Und dann kommen wir Vier in der Kneipe an. Und das Hallo hört gar nicht mehr auf. Wir erkennen einander, allerdings sind die Falten und Furchen im Gesicht neu und nicht zu übersehen. Gelebtes Leben. Mein Gott, ist viel Zeit vergangen… Ehen wurden geschlossen und wieder getrennt, eigene Kinder geboren, Kinder von Lebenspartnern dazu genommen, Lebensentwürfe geplant, verworfen, angepasst, berufliche Hürden genommen und immer weiter in der Achterbahn des Lebens gefahren…
Die, die da sind, sind gut drauf. So scheint es. Jeder zeigt sich erst einmal von seiner Schokoladenseite. Nach einer Runde, in der jeder für alle von sich erzählt, entstehen Zweiergespräche. Da kommen dann schon auch andere Themen auf. Verluste, Unsicherheiten, Beschränkungen, unerfüllte Wünsche… Nicht alle haben das Gefühl, dass sie ihr Leben in der Hand haben, aber die meisten machen irgendwie mit.
Wir waren auf der Waldorfschule. Und dort sollten wir zur Freiheit erzogen werden. Mittels einer Bildungsidee, die sich auf den Humanismus bezieht, erfahrungs- und handlungsorientiertem Unterricht und breiten Bildungsinhalten, die möglichst die ganze Welt umspannen sollten. Gegründet waren die Anstrengungen auf die Hoffnung, dass jedes Individuum einen Zugang zu den eigenen Ressourcen findet, um dann, irgendwann, im rechten Moment das Richtige zu tun. Im Klassenverband sollten soziale Fähigkeiten erworben werden, die weit über die persönlichen Möglichkeiten hinausgingen, scheinbare Grenzen sollten zu Schwellen mutieren, die überschritten werden können.
Und, ist das geglückt? Ich glaube, dass es ganz gut aussieht…
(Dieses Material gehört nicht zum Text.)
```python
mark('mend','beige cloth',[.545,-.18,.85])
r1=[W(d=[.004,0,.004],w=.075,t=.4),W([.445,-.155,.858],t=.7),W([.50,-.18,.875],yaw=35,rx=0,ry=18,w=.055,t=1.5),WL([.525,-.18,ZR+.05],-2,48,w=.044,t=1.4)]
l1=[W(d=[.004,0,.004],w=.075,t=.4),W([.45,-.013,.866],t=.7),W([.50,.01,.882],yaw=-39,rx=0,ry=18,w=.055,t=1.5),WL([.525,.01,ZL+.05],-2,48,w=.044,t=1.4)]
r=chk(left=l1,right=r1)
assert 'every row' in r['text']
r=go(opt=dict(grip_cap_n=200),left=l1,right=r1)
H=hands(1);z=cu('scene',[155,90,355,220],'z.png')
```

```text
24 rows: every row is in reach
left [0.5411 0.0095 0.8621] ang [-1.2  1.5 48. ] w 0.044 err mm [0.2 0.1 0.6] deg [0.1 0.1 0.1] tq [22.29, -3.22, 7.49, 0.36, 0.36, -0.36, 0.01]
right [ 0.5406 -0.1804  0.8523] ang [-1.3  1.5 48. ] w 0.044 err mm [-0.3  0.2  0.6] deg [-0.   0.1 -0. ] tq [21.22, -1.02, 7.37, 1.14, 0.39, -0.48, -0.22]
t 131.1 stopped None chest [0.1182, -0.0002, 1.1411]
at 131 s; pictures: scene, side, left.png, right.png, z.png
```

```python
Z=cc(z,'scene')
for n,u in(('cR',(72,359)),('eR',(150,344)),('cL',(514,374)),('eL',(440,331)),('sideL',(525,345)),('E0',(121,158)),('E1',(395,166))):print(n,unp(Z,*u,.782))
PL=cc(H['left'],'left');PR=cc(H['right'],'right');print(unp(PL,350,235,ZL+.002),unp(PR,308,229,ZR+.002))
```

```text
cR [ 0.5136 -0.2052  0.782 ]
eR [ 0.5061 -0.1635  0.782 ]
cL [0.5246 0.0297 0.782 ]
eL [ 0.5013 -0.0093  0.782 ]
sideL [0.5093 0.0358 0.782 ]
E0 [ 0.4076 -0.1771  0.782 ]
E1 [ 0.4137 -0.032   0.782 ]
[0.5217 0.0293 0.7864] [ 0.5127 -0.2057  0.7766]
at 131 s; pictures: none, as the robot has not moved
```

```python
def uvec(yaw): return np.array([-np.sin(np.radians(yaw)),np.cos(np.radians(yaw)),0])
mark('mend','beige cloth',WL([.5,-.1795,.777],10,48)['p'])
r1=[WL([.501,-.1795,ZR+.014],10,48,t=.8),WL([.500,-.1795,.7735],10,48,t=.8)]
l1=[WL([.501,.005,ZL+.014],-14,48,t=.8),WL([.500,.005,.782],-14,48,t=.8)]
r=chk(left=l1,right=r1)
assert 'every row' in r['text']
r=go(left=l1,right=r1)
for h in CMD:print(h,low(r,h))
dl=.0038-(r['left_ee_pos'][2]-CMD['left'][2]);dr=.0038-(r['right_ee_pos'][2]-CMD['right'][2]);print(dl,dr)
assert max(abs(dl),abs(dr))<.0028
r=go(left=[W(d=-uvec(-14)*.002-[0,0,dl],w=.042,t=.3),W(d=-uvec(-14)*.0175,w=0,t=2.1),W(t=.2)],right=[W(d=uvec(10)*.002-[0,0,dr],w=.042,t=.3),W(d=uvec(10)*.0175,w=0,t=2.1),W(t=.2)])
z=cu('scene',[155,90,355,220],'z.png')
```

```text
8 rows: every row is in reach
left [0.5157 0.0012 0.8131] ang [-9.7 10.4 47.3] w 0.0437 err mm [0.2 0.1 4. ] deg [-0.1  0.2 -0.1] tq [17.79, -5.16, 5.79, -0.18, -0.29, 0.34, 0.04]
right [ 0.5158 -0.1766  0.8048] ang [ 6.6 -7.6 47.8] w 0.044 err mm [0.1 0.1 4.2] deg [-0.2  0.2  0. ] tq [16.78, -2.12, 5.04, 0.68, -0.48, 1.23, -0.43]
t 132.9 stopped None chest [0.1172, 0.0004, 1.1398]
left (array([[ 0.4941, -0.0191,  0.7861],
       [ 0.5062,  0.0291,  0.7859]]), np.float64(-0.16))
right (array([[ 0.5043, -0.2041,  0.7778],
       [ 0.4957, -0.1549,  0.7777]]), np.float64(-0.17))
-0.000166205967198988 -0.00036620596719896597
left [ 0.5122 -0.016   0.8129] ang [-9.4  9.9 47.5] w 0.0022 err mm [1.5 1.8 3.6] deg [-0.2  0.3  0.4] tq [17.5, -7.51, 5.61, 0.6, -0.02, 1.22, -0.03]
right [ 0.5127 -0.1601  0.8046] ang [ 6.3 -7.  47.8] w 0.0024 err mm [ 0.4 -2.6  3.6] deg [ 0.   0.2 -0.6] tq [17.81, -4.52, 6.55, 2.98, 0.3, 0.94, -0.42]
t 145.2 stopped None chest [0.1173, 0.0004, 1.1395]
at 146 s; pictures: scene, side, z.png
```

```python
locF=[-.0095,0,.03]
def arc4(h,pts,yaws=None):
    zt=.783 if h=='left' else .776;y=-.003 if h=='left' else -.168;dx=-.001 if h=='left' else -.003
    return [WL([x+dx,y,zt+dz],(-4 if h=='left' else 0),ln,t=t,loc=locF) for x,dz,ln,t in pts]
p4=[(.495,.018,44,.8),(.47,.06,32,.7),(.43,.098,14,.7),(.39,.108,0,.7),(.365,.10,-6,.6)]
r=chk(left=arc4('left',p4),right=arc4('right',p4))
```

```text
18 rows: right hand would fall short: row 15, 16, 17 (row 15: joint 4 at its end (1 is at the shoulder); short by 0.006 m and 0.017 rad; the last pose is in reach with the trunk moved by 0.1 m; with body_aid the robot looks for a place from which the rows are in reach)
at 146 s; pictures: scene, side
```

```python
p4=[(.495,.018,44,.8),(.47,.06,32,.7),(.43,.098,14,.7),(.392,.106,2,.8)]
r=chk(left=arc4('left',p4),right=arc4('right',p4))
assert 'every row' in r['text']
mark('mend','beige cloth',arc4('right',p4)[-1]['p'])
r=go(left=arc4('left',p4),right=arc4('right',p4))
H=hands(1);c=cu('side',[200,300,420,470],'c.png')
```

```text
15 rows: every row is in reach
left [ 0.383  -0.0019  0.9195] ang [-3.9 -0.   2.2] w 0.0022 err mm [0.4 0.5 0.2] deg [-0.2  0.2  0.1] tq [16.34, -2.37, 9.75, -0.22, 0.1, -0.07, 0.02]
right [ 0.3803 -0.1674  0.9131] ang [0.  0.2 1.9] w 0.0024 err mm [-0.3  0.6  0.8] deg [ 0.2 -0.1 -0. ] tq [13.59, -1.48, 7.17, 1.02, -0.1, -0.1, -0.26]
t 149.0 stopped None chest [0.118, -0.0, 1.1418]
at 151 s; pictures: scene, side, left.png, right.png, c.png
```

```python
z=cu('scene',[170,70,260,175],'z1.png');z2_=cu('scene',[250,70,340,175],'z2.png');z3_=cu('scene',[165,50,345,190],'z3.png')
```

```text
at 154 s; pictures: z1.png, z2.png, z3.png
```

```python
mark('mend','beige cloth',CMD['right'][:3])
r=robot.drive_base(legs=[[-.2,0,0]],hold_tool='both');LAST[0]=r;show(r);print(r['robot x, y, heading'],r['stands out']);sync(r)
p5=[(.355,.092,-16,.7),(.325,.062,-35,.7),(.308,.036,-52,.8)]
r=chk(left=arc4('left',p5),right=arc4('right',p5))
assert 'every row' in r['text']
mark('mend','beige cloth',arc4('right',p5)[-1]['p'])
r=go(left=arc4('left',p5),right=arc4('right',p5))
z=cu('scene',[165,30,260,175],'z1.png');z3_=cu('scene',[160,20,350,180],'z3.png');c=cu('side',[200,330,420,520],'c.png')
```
Wie aber blicken Lehrer auf ihre Schüler zurück, was waren ihre Motive, dass sie uns unterrichtet haben, was waren ihre Wünsche und Hoffnungen ihrer methodisch-didaktischen Anstrengungen, was waren ihre Ziele? Haben wir ihren Vorstellungen entsprochen, ist aus uns das geworden, was aus uns werden konnte?
Der Austausch war belebend - was haben wir gelacht! - uns gemeinsam erinnert, an Lehrer und ihre Gewohnheiten, an wiederkehrende Situationen, Klassenfahren und Praktika, Rollenzuweisungen und Überraschungen, gemeinsame Bühnenauftritte und schließlich die Abschlussprüfungen… Erstaunlich aber war, dass viele meiner Mitschüler ihre eigenen Kinder nicht auf eine Waldorfschule schicken… Was schlummert da für eine Sorge?
Es wäre gut, sich in einigen Jahren wieder zu treffen und die Fragen zu besprechen, die noch am Horizont geblieben sind.